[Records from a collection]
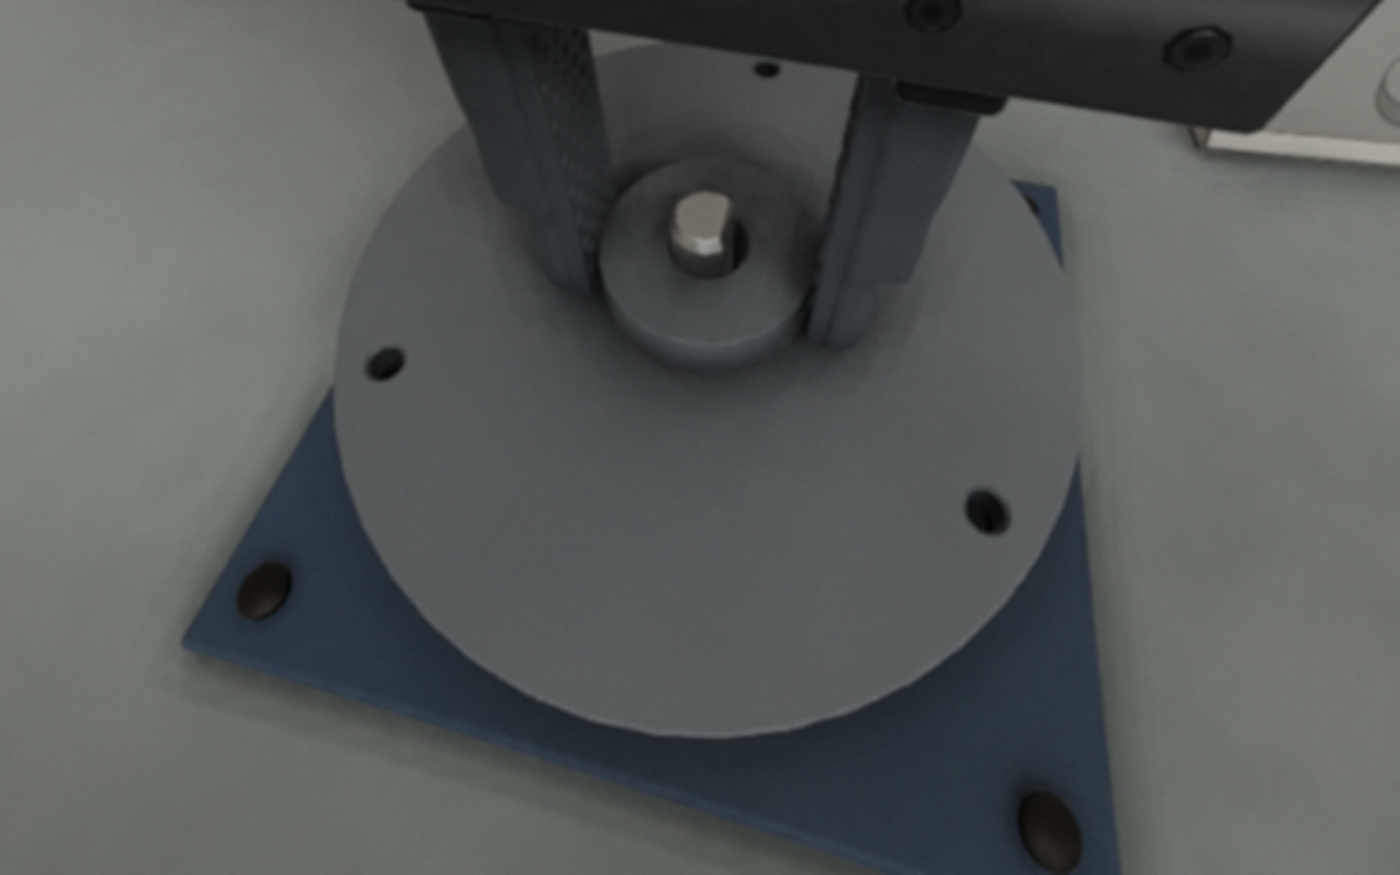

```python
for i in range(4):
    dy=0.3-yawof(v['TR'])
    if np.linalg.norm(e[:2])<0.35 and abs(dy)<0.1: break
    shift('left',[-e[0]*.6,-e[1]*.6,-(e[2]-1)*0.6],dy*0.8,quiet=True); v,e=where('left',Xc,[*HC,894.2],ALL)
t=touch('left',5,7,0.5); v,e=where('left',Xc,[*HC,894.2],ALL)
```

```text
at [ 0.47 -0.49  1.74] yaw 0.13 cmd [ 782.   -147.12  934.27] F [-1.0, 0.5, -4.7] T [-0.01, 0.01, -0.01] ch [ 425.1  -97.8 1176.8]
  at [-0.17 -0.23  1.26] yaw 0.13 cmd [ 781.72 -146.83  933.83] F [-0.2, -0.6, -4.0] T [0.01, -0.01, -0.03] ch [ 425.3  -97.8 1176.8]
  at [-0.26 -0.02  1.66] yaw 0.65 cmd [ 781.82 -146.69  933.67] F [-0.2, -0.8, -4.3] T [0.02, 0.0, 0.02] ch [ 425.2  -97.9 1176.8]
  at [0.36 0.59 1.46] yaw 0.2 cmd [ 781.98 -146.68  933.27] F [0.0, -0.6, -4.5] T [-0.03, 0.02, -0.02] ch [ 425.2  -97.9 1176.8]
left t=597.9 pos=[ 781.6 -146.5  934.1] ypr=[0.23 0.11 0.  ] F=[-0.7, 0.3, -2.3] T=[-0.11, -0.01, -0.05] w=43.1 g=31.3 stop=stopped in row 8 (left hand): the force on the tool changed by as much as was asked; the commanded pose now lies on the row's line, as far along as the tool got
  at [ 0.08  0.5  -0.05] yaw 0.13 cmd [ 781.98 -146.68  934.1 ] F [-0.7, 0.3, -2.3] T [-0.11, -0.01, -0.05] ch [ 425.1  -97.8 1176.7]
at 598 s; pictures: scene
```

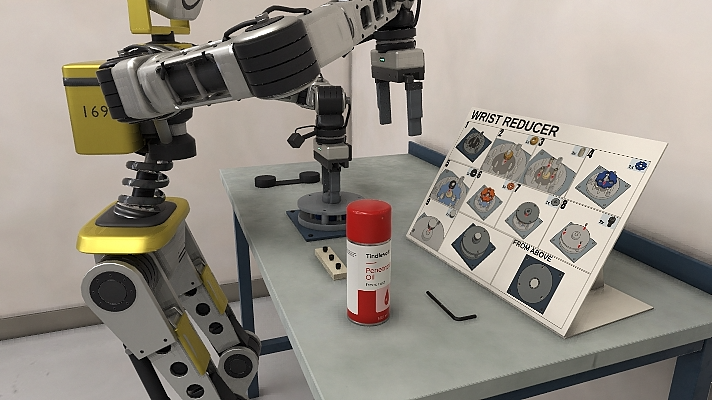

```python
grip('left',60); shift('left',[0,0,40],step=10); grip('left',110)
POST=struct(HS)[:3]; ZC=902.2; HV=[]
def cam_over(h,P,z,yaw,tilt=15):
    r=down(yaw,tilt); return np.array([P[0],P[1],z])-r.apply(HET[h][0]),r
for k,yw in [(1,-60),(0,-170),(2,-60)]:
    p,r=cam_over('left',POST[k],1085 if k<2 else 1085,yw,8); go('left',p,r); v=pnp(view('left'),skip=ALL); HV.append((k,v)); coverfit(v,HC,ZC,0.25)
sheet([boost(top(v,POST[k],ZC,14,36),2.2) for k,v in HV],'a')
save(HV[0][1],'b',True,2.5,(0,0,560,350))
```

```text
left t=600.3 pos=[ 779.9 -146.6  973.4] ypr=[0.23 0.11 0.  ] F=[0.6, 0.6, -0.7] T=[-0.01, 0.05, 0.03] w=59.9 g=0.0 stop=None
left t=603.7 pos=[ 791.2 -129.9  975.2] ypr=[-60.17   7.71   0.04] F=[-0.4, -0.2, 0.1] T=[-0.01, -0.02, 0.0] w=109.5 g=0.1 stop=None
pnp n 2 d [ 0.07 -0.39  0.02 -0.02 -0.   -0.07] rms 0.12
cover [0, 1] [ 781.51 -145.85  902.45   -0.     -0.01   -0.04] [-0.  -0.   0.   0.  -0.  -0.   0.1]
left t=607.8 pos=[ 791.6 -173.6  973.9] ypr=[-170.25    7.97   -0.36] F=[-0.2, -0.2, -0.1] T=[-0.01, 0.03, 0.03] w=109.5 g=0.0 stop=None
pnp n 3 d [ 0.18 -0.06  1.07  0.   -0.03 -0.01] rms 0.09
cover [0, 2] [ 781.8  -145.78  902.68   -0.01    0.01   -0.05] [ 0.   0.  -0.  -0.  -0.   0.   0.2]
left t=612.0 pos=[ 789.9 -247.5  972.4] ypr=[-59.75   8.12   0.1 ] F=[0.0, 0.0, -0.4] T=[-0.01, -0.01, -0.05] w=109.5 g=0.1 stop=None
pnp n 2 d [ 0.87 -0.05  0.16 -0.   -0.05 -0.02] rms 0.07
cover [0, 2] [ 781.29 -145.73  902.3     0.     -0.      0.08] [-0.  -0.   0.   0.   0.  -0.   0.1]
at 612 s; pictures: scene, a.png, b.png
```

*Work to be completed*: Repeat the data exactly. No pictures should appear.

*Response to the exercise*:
```python
for i in range(4):
    dy=0.3-yawof(v['TR'])
    if np.linalg.norm(e[:2])<0.35 and abs(dy)<0.1: break
    shift('left',[-e[0]*.6,-e[1]*.6,-(e[2]-1)*0.6],dy*0.8,quiet=True); v,e=where('left',Xc,[*HC,894.2],ALL)
t=touch('left',5,7,0.5); v,e=where('left',Xc,[*HC,894.2],ALL)
```

```text
at [ 0.47 -0.49  1.74] yaw 0.13 cmd [ 782.   -147.12  934.27] F [-1.0, 0.5, -4.7] T [-0.01, 0.01, -0.01] ch [ 425.1  -97.8 1176.8]
  at [-0.17 -0.23  1.26] yaw 0.13 cmd [ 781.72 -146.83  933.83] F [-0.2, -0.6, -4.0] T [0.01, -0.01, -0.03] ch [ 425.3  -97.8 1176.8]
  at [-0.26 -0.02  1.66] yaw 0.65 cmd [ 781.82 -146.69  933.67] F [-0.2, -0.8, -4.3] T [0.02, 0.0, 0.02] ch [ 425.2  -97.9 1176.8]
  at [0.36 0.59 1.46] yaw 0.2 cmd [ 781.98 -146.68  933.27] F [0.0, -0.6, -4.5] T [-0.03, 0.02, -0.02] ch [ 425.2  -97.9 1176.8]
left t=597.9 pos=[ 781.6 -146.5  934.1] ypr=[0.23 0.11 0.  ] F=[-0.7, 0.3, -2.3] T=[-0.11, -0.01, -0.05] w=43.1 g=31.3 stop=stopped in row 8 (left hand): the force on the tool changed by as much as was asked; the commanded pose now lies on the row's line, as far along as the tool got
  at [ 0.08  0.5  -0.05] yaw 0.13 cmd [ 781.98 -146.68  934.1 ] F [-0.7, 0.3, -2.3] T [-0.11, -0.01, -0.05] ch [ 425.1  -97.8 1176.7]
at 598 s; pictures: scene
```


```python
grip('left',60); shift('left',[0,0,40],step=10); grip('left',110)
POST=struct(HS)[:3]; ZC=902.2; HV=[]
def cam_over(h,P,z,yaw,tilt=15):
    r=down(yaw,tilt); return np.array([P[0],P[1],z])-r.apply(HET[h][0]),r
for k,yw in [(1,-60),(0,-170),(2,-60)]:
    p,r=cam_over('left',POST[k],1085 if k<2 else 1085,yw,8); go('left',p,r); v=pnp(view('left'),skip=ALL); HV.append((k,v)); coverfit(v,HC,ZC,0.25)
sheet([boost(top(v,POST[k],ZC,14,36),2.2) for k,v in HV],'a')
save(HV[0][1],'b',True,2.5,(0,0,560,350))
```

```text
left t=600.3 pos=[ 779.9 -146.6  973.4] ypr=[0.23 0.11 0.  ] F=[0.6, 0.6, -0.7] T=[-0.01, 0.05, 0.03] w=59.9 g=0.0 stop=None
left t=603.7 pos=[ 791.2 -129.9  975.2] ypr=[-60.17   7.71   0.04] F=[-0.4, -0.2, 0.1] T=[-0.01, -0.02, 0.0] w=109.5 g=0.1 stop=None
pnp n 2 d [ 0.07 -0.39  0.02 -0.02 -0.   -0.07] rms 0.12
cover [0, 1] [ 781.51 -145.85  902.45   -0.     -0.01   -0.04] [-0.  -0.   0.   0.  -0.  -0.   0.1]
left t=607.8 pos=[ 791.6 -173.6  973.9] ypr=[-170.25    7.97   -0.36] F=[-0.2, -0.2, -0.1] T=[-0.01, 0.03, 0.03] w=109.5 g=0.0 stop=None
pnp n 3 d [ 0.18 -0.06  1.07  0.   -0.03 -0.01] rms 0.09
cover [0, 2] [ 781.8  -145.78  902.68   -0.01    0.01   -0.05] [ 0.   0.  -0.  -0.  -0.   0.   0.2]
left t=612.0 pos=[ 789.9 -247.5  972.4] ypr=[-59.75   8.12   0.1 ] F=[0.0, 0.0, -0.4] T=[-0.01, -0.01, -0.05] w=109.5 g=0.1 stop=None
pnp n 2 d [ 0.87 -0.05  0.16 -0.   -0.05 -0.02] rms 0.07
cover [0, 2] [ 781.29 -145.73  902.3     0.     -0.      0.08] [-0.  -0.   0.   0.   0.  -0.   0.1]
at 612 s; pictures: scene, a.png, b.png
```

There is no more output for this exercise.